【今日のタブチ】大河ドラマが夏のロケは「原則なし」とする英断~NHK以外の現場ではなかなか実現できない現実

気候変動などで熱中症リスクが年々高まっている。国は事業所などに対策強化を求めるなど、危機意識が広がるなか、NHKの大河ドラマが夏のロケを「原則なし」とすることを決めたというニュースがあった。
これは来年放送予定の『豊臣兄弟!』でのことだが、大河ドラマというとダイナミックな屋外での撮影がつきもので、こういったシチュエーションでのチャンバラシーンを楽しみにしている人も多いだろう。
この措置の背景には、2つの事柄が起因していると私は見ている。
1.〝対政府〟的なNHKの配慮・・・前述したように、国を挙げての熱中対策強化をおこなうなか、国営放送ではないが、NHKとしては何らかの対策を講じているとアピールする必要がある。しかも、大河ドラマは目立つ。そのドラマで酷暑のなか堂々と屋外ロケをしているとなると、コンプライアンスだけでなくレピュテーションリスクも懸念されるだろう。

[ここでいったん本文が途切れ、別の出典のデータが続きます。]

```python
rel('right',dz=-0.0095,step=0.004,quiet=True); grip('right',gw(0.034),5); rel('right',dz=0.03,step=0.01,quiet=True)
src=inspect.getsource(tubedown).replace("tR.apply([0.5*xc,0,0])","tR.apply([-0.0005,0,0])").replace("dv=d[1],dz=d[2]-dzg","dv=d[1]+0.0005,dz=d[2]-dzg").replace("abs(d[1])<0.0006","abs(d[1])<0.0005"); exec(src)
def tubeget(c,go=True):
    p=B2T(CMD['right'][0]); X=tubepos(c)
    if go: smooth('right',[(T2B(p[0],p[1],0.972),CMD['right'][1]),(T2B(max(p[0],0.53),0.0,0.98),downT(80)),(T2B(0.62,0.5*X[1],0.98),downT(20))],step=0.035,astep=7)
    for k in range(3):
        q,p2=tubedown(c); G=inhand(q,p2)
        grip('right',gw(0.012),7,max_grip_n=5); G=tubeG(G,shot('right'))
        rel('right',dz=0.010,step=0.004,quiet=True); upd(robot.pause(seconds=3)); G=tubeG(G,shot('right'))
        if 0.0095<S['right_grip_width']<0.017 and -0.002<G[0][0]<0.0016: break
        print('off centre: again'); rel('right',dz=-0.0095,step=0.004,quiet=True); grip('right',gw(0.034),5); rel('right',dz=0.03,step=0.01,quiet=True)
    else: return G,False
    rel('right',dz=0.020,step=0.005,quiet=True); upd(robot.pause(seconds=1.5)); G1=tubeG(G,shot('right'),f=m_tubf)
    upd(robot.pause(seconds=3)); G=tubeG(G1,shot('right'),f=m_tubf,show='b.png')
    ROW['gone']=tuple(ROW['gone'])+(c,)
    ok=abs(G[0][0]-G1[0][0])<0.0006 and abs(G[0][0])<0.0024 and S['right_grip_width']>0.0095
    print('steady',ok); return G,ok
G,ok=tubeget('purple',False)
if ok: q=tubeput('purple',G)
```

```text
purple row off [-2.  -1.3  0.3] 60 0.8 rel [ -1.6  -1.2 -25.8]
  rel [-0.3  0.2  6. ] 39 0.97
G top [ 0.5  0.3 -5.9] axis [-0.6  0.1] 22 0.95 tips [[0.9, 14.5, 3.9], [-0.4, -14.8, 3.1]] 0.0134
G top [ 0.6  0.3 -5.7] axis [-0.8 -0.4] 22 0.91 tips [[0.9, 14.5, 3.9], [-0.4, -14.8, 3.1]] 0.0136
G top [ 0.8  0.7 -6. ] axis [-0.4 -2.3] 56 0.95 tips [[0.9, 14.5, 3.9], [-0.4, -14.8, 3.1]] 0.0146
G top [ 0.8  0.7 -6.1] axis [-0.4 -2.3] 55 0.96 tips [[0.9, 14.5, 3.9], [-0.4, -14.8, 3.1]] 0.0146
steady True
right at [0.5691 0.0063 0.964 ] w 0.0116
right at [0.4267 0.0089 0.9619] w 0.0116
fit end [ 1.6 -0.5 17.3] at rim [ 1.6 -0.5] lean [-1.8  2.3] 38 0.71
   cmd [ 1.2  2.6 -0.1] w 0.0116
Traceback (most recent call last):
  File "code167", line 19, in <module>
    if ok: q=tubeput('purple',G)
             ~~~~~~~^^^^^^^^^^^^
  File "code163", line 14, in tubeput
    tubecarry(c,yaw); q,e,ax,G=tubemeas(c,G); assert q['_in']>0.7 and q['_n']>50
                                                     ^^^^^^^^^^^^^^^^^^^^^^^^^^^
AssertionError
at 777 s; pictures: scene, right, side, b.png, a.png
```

2.技術の向上・・・LEDの画面を組み合わせた「LEDウォール」に風景などのCGを映して、それを背景に役者が演じる「バーチャルプロダクション」の技術が進歩している。現在放送中の『べらぼう』もこの技術を使って撮影している。
もちろん、熱中症からスタッフを守ることは大切だ。しかし、現実的にはなかなか今回のNHKのような思い切った施策をおこなうのは、まだ民放各局や制作プロダクションにとっては難しい。大河ドラマは桁違いの制作予算がある。それと同じ英断は、したくてもできない。それはひとえに「制作費の限界」という問題があるからである。NHKの大河ドラマは「局制作」であり、予算も局が握っている。「この部分に予算をかけよう」や「ここにはお金をかけられる」という判断ができる。しかし、制作プロダクションが局から予算配分をされて制作する場合には、好きなように予算を使えるわけではない。ケースバイケースで、そういった事情も変わってくるのである。
今後、局側の制作現場への理解が深まっていけば、現場の環境や働き方も変わってくる。それを期待したい。